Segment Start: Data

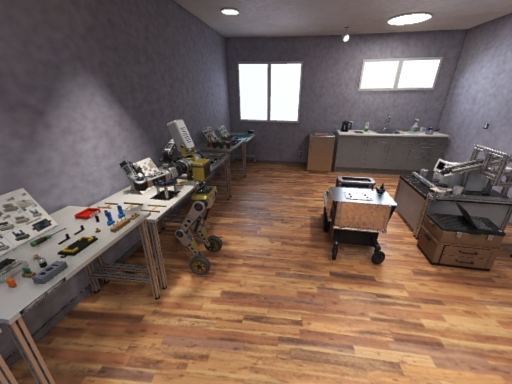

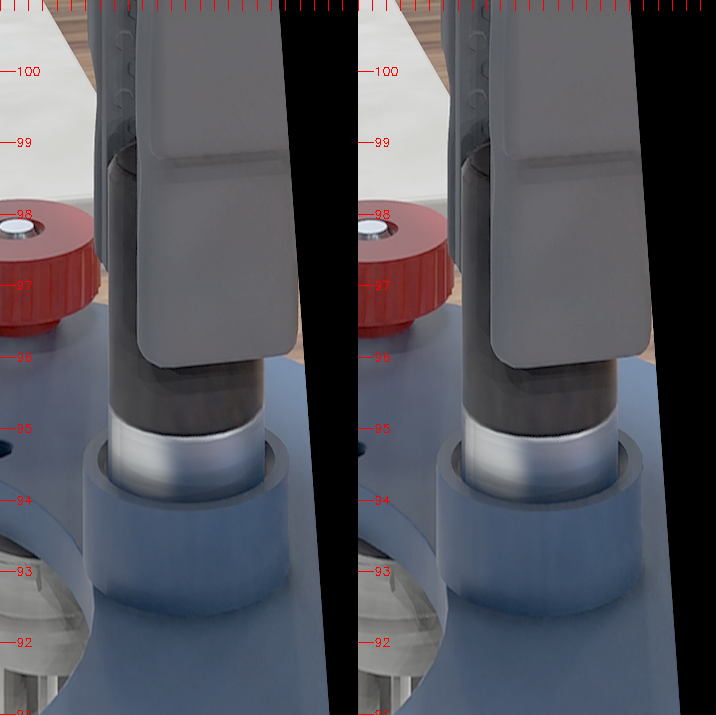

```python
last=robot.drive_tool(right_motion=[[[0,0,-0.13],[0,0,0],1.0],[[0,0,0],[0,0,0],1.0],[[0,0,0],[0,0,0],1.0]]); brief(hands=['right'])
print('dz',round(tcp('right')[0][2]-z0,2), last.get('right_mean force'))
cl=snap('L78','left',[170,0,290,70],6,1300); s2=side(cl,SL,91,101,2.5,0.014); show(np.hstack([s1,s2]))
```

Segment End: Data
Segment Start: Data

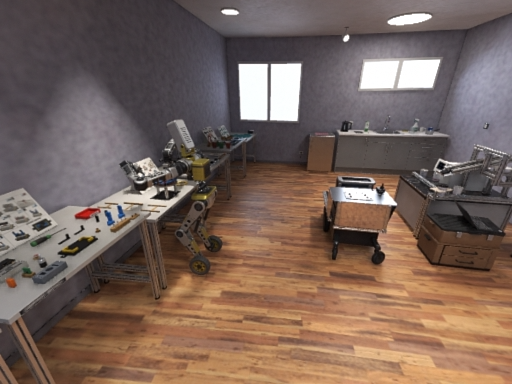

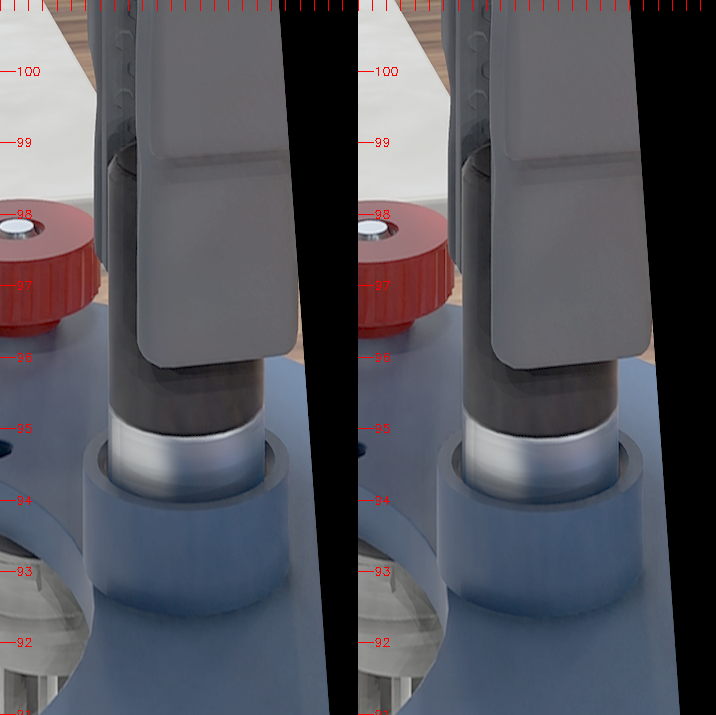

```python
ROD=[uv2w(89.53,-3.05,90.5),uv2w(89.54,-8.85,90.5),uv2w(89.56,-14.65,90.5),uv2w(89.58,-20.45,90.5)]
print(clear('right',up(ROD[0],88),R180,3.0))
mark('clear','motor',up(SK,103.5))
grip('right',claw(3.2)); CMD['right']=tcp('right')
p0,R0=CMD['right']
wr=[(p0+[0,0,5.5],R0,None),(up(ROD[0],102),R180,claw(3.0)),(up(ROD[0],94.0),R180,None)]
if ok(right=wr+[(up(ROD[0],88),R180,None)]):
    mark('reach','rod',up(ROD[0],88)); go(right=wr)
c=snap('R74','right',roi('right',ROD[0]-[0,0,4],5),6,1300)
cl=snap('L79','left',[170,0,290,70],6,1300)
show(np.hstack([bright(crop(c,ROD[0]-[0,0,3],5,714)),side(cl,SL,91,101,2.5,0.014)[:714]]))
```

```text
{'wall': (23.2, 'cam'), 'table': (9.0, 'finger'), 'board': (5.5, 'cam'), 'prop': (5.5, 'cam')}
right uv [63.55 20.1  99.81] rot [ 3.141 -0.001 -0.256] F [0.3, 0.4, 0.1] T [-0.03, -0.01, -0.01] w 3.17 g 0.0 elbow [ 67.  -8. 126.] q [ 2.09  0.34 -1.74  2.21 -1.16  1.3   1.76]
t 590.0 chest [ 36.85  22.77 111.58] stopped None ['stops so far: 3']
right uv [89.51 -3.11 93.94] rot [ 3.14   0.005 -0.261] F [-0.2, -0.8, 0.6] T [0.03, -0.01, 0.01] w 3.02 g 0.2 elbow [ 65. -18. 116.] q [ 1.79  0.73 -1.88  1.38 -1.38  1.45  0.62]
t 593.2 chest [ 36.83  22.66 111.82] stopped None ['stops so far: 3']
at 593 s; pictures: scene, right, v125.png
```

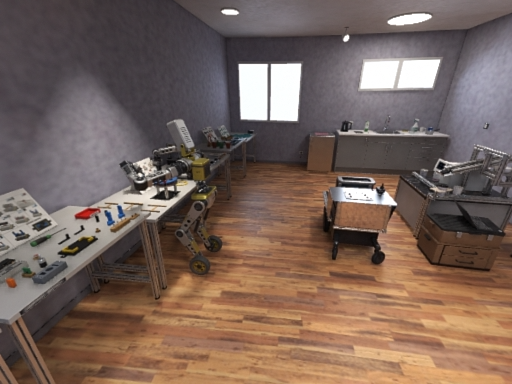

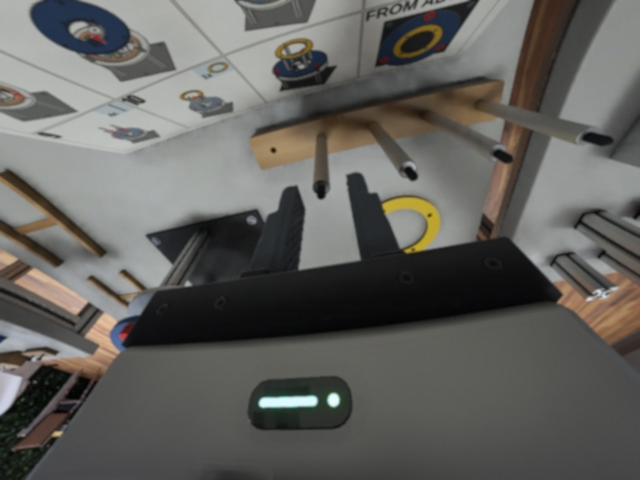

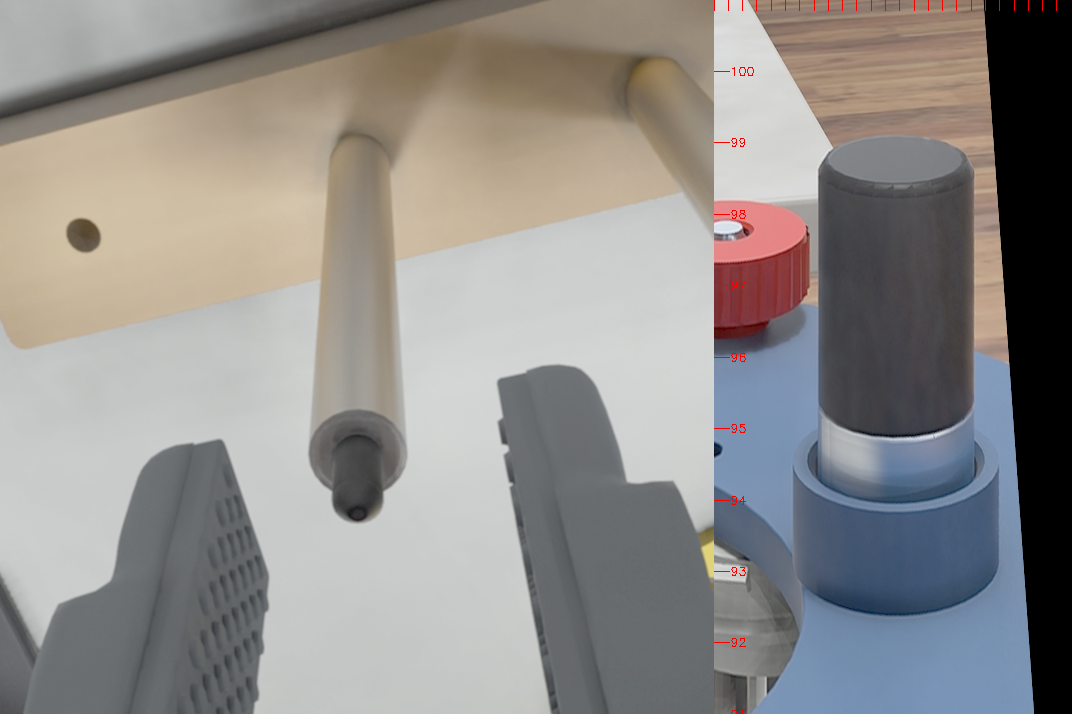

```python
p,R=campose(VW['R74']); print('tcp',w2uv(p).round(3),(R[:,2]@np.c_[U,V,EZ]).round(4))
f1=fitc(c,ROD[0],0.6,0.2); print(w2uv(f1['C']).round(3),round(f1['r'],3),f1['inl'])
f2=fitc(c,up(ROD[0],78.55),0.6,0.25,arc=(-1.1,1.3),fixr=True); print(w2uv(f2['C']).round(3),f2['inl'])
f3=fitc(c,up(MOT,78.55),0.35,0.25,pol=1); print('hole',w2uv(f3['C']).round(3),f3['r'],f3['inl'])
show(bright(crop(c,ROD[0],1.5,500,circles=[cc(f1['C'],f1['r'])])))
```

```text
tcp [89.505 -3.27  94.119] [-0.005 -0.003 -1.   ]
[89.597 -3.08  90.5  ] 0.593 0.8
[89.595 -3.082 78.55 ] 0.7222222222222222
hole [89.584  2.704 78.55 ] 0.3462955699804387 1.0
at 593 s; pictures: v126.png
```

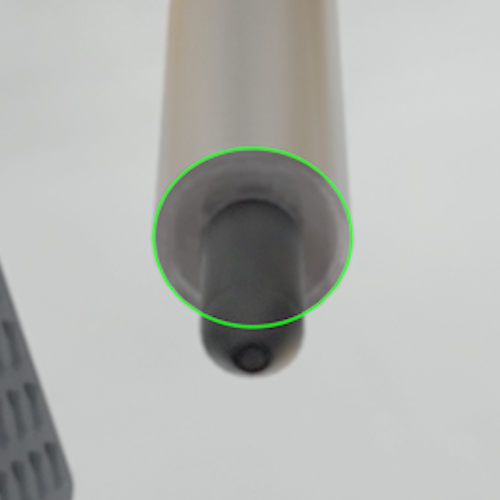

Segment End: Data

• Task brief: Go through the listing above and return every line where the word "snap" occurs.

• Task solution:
cl=snap('L78','left',[170,0,290,70],6,1300); s2=side(cl,SL,91,101,2.5,0.014); show(np.hstack([s1,s2]))
c=snap('R74','right',roi('right',ROD[0]-[0,0,4],5),6,1300)
cl=snap('L79','left',[170,0,290,70],6,1300)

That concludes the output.